In general, P/E valuation is a common and reliable method for appraising a company's value, but, as with any method, caution must be exercised.
Discounted cash flow
The discounted-cash-flow method is arguably the most complex valuation model discussed in this paper, but it is often considered reliable because it considers a company's post-sale prospects (Calculating Discounted 2005). In the case of the previously discussed over-valued dot.com, it is easy to see where a potential buyer would eventually develop a cash-flow problem. The company is barely profitable, and it's going to take $5 million to purchase the company, likely creating some debt to be serviced. Perhaps a company with multiple business units would be capable of servicing that debt through the performance of the other units, but clearly the business being acquired could not service such debt through its own cash flow.
The discounted-cash-flow method works well because one of the things it does is help provide a correcting influence on these types of scenarios. The discounted-cash-flows method evaluates what a company's cash flow situation will look like into the future, with the obvious effect of debt service added into the equation (Bizquest No date). That future cash flow is multiplied by a "beta," which is essentially a multiplier that takes the business' level of risk into account (Bizquest No date). A company like Procter & Gamble, which is well established and sells products that people will always need, like soap and toothpaste, may not see its beta devalue the company much, as it is low-risk. On the other hand, when the personal transport vehicle, the Segway, was introduced, the parent company would have been valued as high-risk, because it remained to be seen whether there would be wide consumer acceptance. The risk of that business would create a beta that would have a more negative effect on the company's value.

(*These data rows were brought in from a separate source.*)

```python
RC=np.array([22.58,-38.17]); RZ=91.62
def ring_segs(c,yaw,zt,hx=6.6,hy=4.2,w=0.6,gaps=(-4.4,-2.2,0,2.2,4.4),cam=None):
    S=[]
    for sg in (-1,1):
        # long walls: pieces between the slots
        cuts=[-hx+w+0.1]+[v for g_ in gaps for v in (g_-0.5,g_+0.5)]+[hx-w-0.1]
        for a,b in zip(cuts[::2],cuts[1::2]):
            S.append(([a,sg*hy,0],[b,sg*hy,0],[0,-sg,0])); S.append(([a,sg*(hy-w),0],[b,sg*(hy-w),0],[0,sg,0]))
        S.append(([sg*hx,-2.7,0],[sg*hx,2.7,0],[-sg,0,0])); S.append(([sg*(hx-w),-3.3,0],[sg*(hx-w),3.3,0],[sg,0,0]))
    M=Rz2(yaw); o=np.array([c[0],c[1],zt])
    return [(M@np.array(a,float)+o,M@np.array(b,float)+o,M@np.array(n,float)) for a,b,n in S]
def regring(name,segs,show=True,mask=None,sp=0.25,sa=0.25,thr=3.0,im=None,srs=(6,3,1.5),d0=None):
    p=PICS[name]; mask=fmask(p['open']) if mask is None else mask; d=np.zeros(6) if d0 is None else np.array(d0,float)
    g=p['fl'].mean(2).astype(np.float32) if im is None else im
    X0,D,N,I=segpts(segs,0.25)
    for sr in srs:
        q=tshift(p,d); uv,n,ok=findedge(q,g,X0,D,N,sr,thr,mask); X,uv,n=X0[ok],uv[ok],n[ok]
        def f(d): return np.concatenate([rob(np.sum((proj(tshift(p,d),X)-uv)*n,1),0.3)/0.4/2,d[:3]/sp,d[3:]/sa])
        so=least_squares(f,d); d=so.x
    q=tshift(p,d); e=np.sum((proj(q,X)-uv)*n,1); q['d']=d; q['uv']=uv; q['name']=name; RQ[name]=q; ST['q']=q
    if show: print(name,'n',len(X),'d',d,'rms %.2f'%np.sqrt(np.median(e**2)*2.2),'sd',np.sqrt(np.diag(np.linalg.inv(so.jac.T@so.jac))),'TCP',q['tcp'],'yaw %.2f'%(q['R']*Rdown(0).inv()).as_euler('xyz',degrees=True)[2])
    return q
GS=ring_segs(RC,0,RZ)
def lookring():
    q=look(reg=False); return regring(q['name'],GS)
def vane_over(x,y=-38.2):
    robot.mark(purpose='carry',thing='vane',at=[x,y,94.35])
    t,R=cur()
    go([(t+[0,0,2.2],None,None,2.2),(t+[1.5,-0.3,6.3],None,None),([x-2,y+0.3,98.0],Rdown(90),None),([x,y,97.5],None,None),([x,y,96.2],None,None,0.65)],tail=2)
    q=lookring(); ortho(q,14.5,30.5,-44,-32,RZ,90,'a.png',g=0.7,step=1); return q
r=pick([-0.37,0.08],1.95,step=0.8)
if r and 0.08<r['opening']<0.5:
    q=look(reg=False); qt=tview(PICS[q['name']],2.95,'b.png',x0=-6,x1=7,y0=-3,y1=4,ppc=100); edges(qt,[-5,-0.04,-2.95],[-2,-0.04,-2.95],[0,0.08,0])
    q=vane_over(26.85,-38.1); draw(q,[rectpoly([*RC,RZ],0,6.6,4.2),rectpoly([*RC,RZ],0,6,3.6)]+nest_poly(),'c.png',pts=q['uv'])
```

Let's review a simple example that demonstrates how discounted-cash-flows works in practice. The company being purchased may be generating $10,000 a month in net income and the industry multiplier could be 10. So, the company is worth $120,000 x 10, or $1.2 million (Calculating Discounted 2005). Now, let's imagine that the investors want to cash out in five years. The post-acquisition company is immediately generating just $8,000 a month, primarily because of debt service, but cash flow is expected to increase regularly each year, until it reaches $15,000 a month in Year 5. At that point, the company will be worth $180,000 x 10, or $1.8 million, for a profit for the investor of $600,000 (Calculating Discounted 2005). But how confident is the investor that these Year 5 numbers can be reached, based on factors such as risk and historical performance (Berry 2004)? This is where the beta comes in. If the business is high risk, and that $600,000 is far from a certainty, the eventual valuation of the company could suffer. Maybe the investor discounts a third, assuming the profit to be $400,000, to play it safe, which obviously hurts how the company's value is perceived.
From the investors' perspective, assuming there is not an overly high rate of risk, the company represents $600,000 in potential profit, based on the value of future cash flow and net income. If the investor's goal is to clear at least $500,000 on the sale of the company, he or she can afford to overpay by $100,000 to purchase the company. If the goal was to clear $1 million, the investor will need to either get a deal on the purchase, find ways to further increase profit after the acquisition, or simply look for a different deal (Brooks, No date).
At any rate, the discounted-cash-flow method works well for investors, because it takes their goals into account, and it also realizes that a company may fundamentally change financially after the acquisition. A company that had cash flow of $10,000 before an acquisition may only have $5,000 after it, and this presents some concerns for the investor. Can that gap be overcome in a period of time that is acceptable to the investor, and what sort of risk does that entail? Discounted cash flow provides a solid approach for beginning to answer those questions.